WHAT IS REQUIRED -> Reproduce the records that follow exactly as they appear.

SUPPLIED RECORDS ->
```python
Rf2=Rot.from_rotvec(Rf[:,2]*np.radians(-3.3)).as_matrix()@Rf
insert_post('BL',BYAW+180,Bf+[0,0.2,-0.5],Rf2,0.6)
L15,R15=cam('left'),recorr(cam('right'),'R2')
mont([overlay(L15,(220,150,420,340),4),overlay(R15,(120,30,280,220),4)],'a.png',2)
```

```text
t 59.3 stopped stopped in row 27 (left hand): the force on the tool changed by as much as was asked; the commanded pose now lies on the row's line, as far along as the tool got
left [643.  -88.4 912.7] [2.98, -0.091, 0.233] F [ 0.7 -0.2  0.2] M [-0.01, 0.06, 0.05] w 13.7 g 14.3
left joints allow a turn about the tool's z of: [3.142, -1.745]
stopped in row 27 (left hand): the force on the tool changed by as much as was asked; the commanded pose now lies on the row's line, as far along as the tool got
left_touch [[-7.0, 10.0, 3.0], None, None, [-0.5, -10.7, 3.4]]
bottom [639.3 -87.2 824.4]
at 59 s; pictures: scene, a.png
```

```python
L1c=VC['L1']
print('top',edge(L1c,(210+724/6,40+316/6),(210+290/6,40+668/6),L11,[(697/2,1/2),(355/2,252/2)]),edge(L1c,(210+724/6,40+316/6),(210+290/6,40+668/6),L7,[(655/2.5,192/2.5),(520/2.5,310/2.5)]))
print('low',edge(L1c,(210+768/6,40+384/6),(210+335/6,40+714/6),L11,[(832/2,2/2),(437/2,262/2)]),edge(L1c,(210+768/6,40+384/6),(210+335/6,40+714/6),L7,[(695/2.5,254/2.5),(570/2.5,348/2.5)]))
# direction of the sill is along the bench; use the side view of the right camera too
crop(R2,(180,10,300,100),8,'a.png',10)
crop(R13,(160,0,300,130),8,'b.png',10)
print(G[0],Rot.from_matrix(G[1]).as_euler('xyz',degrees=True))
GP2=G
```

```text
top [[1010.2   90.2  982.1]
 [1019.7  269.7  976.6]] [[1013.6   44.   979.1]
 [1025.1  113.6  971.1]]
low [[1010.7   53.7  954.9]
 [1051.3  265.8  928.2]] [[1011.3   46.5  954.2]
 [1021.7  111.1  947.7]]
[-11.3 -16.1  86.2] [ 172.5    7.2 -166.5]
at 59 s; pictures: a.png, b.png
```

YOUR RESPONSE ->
```python
Rf2=Rot.from_rotvec(Rf[:,2]*np.radians(-3.3)).as_matrix()@Rf
insert_post('BL',BYAW+180,Bf+[0,0.2,-0.5],Rf2,0.6)
L15,R15=cam('left'),recorr(cam('right'),'R2')
mont([overlay(L15,(220,150,420,340),4),overlay(R15,(120,30,280,220),4)],'a.png',2)
```

```text
t 59.3 stopped stopped in row 27 (left hand): the force on the tool changed by as much as was asked; the commanded pose now lies on the row's line, as far along as the tool got
left [643.  -88.4 912.7] [2.98, -0.091, 0.233] F [ 0.7 -0.2  0.2] M [-0.01, 0.06, 0.05] w 13.7 g 14.3
left joints allow a turn about the tool's z of: [3.142, -1.745]
stopped in row 27 (left hand): the force on the tool changed by as much as was asked; the commanded pose now lies on the row's line, as far along as the tool got
left_touch [[-7.0, 10.0, 3.0], None, None, [-0.5, -10.7, 3.4]]
bottom [639.3 -87.2 824.4]
at 59 s; pictures: scene, a.png
```

```python
L1c=VC['L1']
print('top',edge(L1c,(210+724/6,40+316/6),(210+290/6,40+668/6),L11,[(697/2,1/2),(355/2,252/2)]),edge(L1c,(210+724/6,40+316/6),(210+290/6,40+668/6),L7,[(655/2.5,192/2.5),(520/2.5,310/2.5)]))
print('low',edge(L1c,(210+768/6,40+384/6),(210+335/6,40+714/6),L11,[(832/2,2/2),(437/2,262/2)]),edge(L1c,(210+768/6,40+384/6),(210+335/6,40+714/6),L7,[(695/2.5,254/2.5),(570/2.5,348/2.5)]))
# direction of the sill is along the bench; use the side view of the right camera too
crop(R2,(180,10,300,100),8,'a.png',10)
crop(R13,(160,0,300,130),8,'b.png',10)
print(G[0],Rot.from_matrix(G[1]).as_euler('xyz',degrees=True))
GP2=G
```

```text
top [[1010.2   90.2  982.1]
 [1019.7  269.7  976.6]] [[1013.6   44.   979.1]
 [1025.1  113.6  971.1]]
low [[1010.7   53.7  954.9]
 [1051.3  265.8  928.2]] [[1011.3   46.5  954.2]
 [1021.7  111.1  947.7]]
[-11.3 -16.1  86.2] [ 172.5    7.2 -166.5]
at 59 s; pictures: a.png, b.png
```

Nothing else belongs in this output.